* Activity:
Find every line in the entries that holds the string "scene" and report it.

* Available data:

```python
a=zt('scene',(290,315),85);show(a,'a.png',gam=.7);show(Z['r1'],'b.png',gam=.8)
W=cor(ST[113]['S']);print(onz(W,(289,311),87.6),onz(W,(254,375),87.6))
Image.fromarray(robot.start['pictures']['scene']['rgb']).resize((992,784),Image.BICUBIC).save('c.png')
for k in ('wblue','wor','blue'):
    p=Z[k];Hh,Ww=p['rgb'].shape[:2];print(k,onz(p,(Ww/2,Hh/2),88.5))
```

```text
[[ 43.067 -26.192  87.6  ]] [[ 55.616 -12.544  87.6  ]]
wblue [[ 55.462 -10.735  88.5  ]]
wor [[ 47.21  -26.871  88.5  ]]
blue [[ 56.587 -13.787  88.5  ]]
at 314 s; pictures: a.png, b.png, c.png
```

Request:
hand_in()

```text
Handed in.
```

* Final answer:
a=zt('scene',(290,315),85);show(a,'a.png',gam=.7);show(Z['r1'],'b.png',gam=.8)
Image.fromarray(robot.start['pictures']['scene']['rgb']).resize((992,784),Image.BICUBIC).save('c.png')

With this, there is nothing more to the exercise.